End­sta­ti­on Sehn­sucht?

Sehnsucht

Als Enkelin einer finnischen „Gemeindeschwester“ (heute: community nurse), Tochter einer DGKP, die bis einen Monat vor ihrem Tod selbstbestimmt in einer betreuten Wohnung lebte und als eine in Gesundheitsförderung und Prävention tätige Diätologin und Psychologin darf ich ein paar Gedanken zum Thema Altern in Würde beisteuern.

Über das Altwerden

Die politische Diskussion bietet einen Dauer-Alarmismus, als ob die demographische Entwicklung nicht schon lange bekannt wäre. Menschen werden alt – zum Glück. An dieser Stelle könnte man über unterschiedliche Lebenserwartungen verschiedener sozialer Gruppen nachdenken – der Unterschied zwischen Wien erster Bezirk und Favoriten beträgt z.B. fünf Jahre.

 

Ab wann ist man eigentlich alt? In der Diätologie spricht man davon, dass es etwa ab der Mitte 50 zu Veränderungen in der Verdauungsleistung kommt. Das heißt, dass viele, die nach außen jugendlich erscheinen und top trainiert sind, eigentlich schon den „Seniorenteller“ im Gasthaus bestellen könnten. Tun sie aber nicht. Weil alle bekanntlich alt werden wollen, aber nicht alt sein. Perspektivisch und idealistisch betrachtet ist das Alter die Krönung des Lebens, in der Realität oft eine defizitäre Angelegenheit. In der neoliberalen Denke geht es um die Verwaltung einer Konkursmasse nicht mehr im Arbeitsmarkt brauchbarer Exemplare der Spezies. Was früher das gefürchtete „Armenhaus“ war, wurde in den Wirtschaftswunderjahren zum regionalen Seniorenheim, deren laufende Eröffnungen sehr bürgermeistertauglich in Bezug auf die Durchschneidung von Eröffnungsbändern waren und immer noch sind.

 

Unsere Seniorenheime sind längst nicht mehr die “Armenhäuser” von früher. Im Gegenteil, die baulichen Gegebenheiten, die Verpflegung mit Menüwahl usw. werden vielfach auch gelobt und viele Heime bemühen sich, zum Gemeindeleben beizutragen und das Heim zu einem Ort der Begegnung zu machen. Aber noch einmal: wer mit 70, 80 Jahren in ein Heim übersiedelt und nicht zu den 63% Demenzerkrankten gehört, die heute die Bewohner*innenschaft ausmachen, ist vermutlich das erste Mal in seinem Leben in einer Wohngemeinschaft, hat nicht immer die sozialen Kompetenzen, um Angebote wie Tanzen, Basteln usw. anzunehmen – oft auch nicht den Wunsch danach, wenn die Depressivität zunimmt.
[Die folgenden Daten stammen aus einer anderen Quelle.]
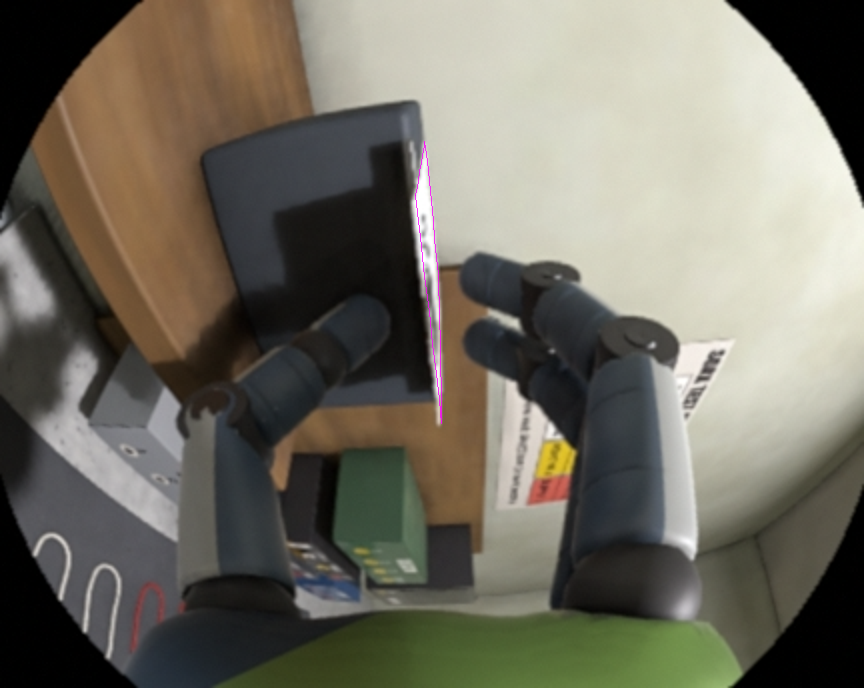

Und wenn die Ressourcen, sprich eine ausreichende Anzahl an fair bezahlten und motivierten Pflegekräften nicht vorhanden sind, dann erleben wir das, was in Deutschland die “Satt & Sauber – Pflege” genannt wird. Besser satt und sauber als hungrig und im Dreck, aber kann das der Stein der Weisheit in den reichsten Ländern der Welt sein?

 

Altern kann geistig und körperlich schmerzvoll sein, der Alltag eine Mühsal. Aus der Public Health – Forschung weiß man jedoch: je gelungener das Leben, je besser die Herausforderungen bewältigt wurden, desto besser verläuft der letzte Lebensabschnitt. Auf ein langweiliges Leben folgt in der Regel ein langweiliges Altern, da kann man schon depressiv werden und sich von der Welt abwenden. Da nützen auch der Senior*innenausflug und die lustige Bastelstunde im Heim nichts.

 

Heute hat sich herumgesprochen, dass es schlau ist, eine Wohnung oder ein Haus altersgerecht vorauszuplanen – so die Möglichkeiten dazu gegeben sind. Aber nicht nur bauliche Maßnahmen können und sollen vorausschauend geplant werden, sondern der gesamte Lebensabschnitt. Der Mensch als bio-psycho-soziales Wesen kann sich grundsätzlich sein Leben lang verändern und eine für ihn positive Entwicklung einschlagen, aber er braucht die Möglichkeiten und Chancen dazu. Ob Bewegung, Ernährung, die innere Einstellung – es braucht Angebote, damit Menschen sich selbst befähigen können, ihr Leben bis zuletzt freud- und sinnvoll zu gestalten. Im Konsumkapitalismus gilt nur das Konsumieren – oft als „Genuss“ getarnt. Der individuelle Sinn, die Selbst- und Welterkenntnis sind aber nicht käuflich.

 

Pflegebedürftigkeit ist kein unausweichliches Schicksal. Richtet man den Blick auf Demenzerkrankungen, deren Häufigkeit in österreichischen Alten- und Pflegeheimen bis zu zwei Drittel beträgt, ist festzuhalten, dass zwei Drittel der Risikofaktoren nicht beeinflussbar sind – ein Drittel jedoch sehr wohl. Die Prävention beginnt in der Kindheit und Jugend, wie folgende Grafik in einer IHS-Publikation zeigt (siehe Bild unten).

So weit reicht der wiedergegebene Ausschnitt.